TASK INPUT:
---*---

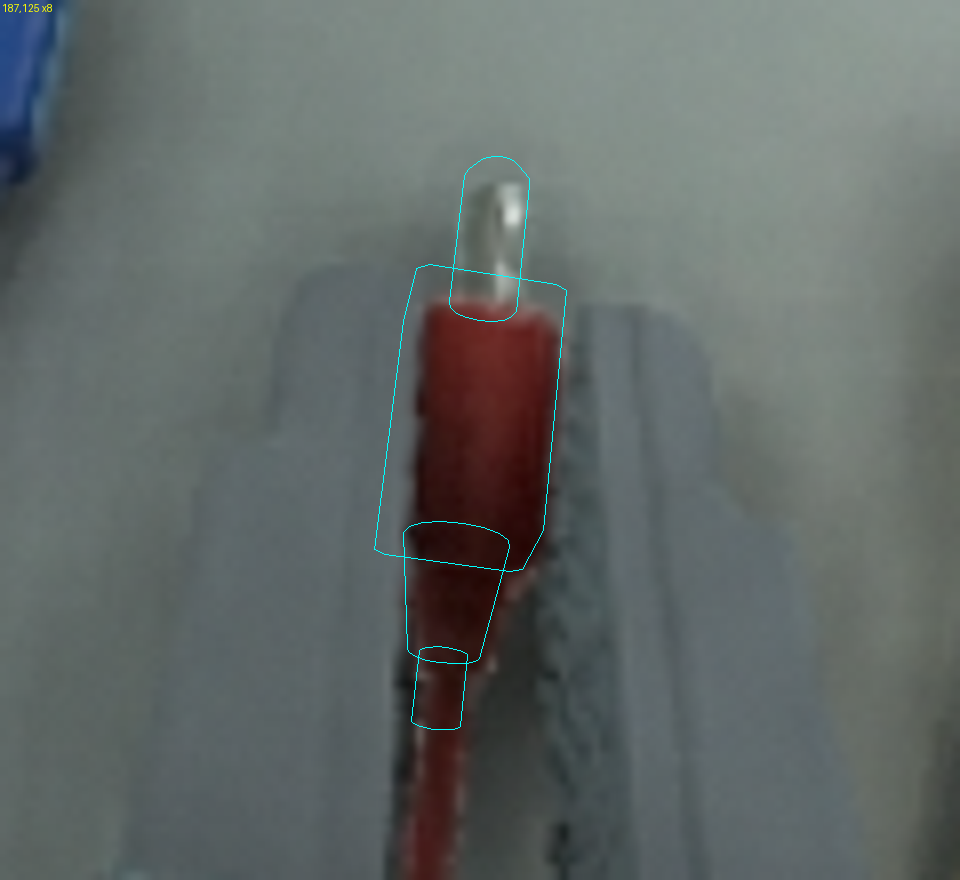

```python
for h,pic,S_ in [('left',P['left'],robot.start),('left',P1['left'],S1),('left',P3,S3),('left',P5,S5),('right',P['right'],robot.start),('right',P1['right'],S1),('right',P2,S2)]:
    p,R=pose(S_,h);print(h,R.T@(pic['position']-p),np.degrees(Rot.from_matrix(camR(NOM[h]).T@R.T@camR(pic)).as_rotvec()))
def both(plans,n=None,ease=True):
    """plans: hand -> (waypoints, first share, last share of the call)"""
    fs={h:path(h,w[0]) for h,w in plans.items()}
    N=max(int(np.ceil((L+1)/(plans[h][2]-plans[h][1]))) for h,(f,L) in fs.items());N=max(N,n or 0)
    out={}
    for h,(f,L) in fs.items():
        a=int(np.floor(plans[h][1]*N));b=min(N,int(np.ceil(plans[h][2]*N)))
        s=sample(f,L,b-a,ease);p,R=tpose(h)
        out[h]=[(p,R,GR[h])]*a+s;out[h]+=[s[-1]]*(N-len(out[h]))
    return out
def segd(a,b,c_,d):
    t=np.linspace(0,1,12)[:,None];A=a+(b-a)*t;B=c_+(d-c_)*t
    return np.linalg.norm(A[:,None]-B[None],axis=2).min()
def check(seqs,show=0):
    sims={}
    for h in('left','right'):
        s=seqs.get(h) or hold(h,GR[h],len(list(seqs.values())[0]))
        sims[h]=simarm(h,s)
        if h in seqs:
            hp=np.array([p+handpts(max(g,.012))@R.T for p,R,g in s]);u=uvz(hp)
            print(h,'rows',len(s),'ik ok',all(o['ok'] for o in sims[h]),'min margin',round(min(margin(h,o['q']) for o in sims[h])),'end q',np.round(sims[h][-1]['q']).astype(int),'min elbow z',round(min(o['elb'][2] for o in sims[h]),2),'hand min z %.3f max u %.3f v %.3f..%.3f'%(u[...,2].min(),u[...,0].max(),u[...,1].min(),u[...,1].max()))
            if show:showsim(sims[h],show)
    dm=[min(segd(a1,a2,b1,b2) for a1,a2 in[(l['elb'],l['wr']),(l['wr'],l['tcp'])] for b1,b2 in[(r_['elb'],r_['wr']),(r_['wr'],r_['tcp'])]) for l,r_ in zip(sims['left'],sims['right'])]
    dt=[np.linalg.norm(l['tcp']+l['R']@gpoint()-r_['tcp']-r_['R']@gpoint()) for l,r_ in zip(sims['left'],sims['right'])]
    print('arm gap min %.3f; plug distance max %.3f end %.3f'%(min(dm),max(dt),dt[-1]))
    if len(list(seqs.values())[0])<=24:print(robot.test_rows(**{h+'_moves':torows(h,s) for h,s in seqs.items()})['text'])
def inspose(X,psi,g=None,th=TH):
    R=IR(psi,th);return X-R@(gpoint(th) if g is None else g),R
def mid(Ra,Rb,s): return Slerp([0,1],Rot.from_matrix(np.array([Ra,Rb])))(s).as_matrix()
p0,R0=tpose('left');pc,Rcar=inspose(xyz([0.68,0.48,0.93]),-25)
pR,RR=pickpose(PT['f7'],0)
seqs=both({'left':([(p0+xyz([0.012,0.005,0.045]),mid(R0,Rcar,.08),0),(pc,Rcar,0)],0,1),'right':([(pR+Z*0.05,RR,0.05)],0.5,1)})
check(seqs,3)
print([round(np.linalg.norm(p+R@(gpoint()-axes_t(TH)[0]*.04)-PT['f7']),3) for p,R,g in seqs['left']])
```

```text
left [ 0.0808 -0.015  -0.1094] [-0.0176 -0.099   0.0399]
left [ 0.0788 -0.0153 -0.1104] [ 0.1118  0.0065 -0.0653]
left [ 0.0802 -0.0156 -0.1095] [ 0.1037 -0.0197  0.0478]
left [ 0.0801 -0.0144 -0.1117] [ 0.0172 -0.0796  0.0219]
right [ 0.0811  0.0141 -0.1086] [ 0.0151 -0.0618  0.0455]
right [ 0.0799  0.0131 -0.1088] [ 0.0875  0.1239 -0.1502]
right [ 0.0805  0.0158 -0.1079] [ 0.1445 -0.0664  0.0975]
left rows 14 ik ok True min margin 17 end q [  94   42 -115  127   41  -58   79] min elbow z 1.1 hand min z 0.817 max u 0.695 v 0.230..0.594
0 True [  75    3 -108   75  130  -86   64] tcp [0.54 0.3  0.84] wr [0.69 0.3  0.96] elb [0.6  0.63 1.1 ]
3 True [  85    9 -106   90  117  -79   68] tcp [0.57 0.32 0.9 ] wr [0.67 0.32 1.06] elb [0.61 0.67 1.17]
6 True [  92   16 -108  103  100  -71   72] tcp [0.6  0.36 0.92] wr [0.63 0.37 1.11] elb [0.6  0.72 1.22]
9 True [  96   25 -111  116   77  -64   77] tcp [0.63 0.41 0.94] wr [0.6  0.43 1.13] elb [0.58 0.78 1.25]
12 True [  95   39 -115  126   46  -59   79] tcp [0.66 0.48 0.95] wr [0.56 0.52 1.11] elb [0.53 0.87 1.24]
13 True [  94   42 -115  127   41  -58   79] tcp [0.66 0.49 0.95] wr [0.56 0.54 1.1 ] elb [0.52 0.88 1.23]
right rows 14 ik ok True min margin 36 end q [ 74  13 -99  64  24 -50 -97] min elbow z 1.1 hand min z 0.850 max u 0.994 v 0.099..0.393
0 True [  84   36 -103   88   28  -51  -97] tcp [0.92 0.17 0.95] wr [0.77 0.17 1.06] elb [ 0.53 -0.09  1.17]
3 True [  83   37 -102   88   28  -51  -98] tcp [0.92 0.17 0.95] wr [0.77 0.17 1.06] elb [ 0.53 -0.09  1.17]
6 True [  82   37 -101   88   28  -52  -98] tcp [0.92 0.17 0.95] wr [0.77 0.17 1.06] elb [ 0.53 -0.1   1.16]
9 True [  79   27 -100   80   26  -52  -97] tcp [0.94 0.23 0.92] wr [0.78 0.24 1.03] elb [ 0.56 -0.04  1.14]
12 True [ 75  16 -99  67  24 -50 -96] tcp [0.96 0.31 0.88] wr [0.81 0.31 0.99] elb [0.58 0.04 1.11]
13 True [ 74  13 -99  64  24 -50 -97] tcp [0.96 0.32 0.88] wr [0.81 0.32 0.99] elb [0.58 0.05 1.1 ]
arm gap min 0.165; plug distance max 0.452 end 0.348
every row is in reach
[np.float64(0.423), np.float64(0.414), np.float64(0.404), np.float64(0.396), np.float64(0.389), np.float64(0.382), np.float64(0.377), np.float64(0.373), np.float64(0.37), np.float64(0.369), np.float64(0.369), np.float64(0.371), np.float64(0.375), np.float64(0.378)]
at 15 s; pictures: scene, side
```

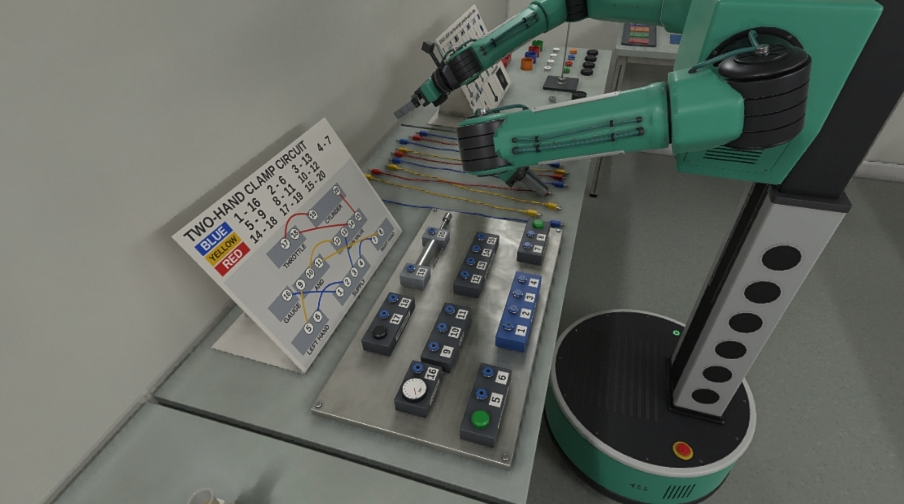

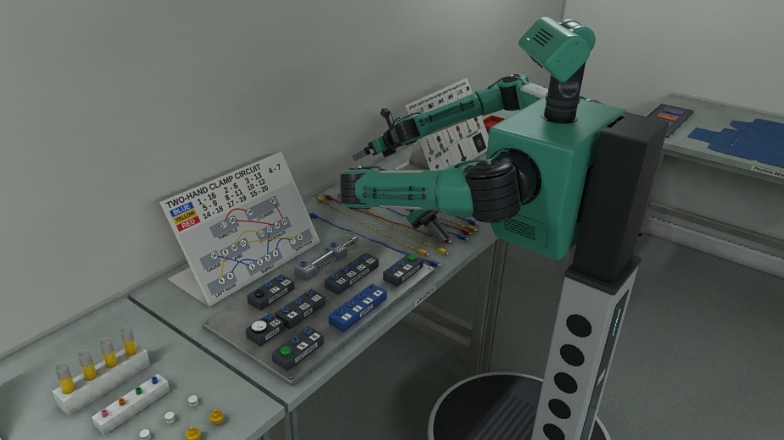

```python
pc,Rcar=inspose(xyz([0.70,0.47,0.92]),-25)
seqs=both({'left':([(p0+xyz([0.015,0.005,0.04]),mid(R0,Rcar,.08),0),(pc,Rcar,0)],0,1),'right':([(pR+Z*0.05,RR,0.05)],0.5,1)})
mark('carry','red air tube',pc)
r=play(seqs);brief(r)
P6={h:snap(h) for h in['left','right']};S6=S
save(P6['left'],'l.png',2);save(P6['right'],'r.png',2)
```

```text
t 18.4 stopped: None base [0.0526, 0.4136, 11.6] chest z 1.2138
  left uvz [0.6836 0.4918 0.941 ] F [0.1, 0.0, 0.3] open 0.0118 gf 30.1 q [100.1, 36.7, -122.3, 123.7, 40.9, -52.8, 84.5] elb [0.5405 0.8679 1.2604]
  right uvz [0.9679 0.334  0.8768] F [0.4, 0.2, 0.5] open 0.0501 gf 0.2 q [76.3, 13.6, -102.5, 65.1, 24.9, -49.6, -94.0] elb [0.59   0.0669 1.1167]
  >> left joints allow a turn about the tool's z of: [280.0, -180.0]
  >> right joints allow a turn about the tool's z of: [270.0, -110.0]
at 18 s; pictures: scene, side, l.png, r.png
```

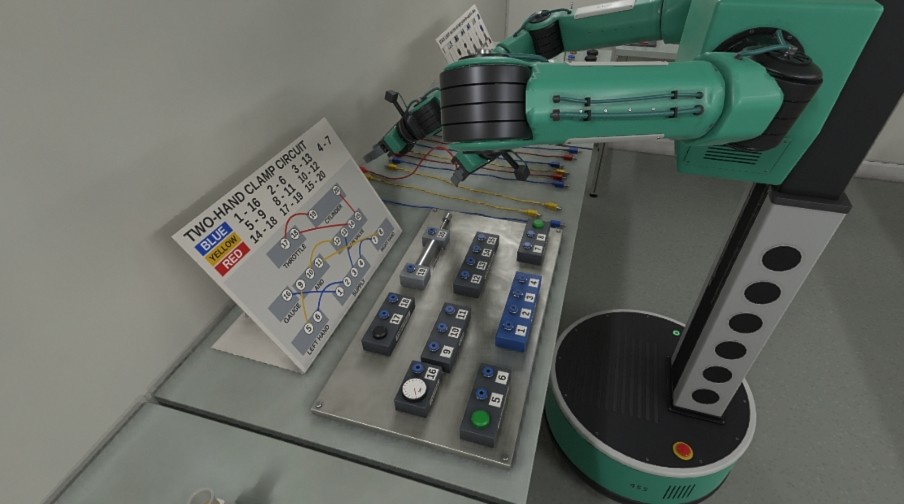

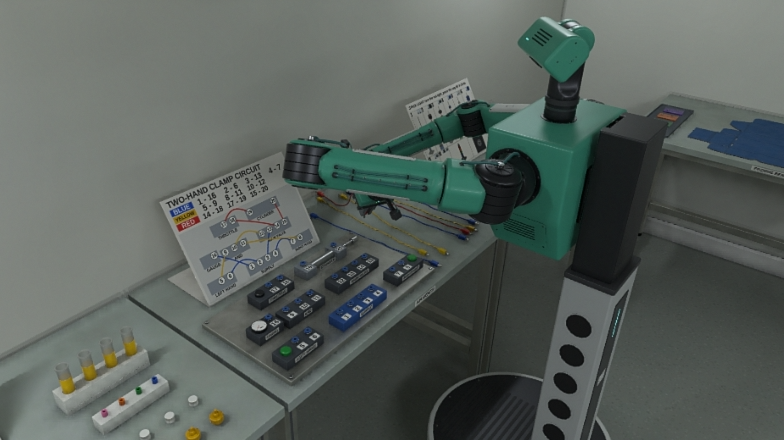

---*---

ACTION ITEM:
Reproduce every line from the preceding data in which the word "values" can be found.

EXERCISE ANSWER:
        s=seqs.get(h) or hold(h,GR[h],len(list(seqs.values())[0]))
    if len(list(seqs.values())[0])<=24:print(robot.test_rows(**{h+'_moves':torows(h,s) for h,s in seqs.items()})['text'])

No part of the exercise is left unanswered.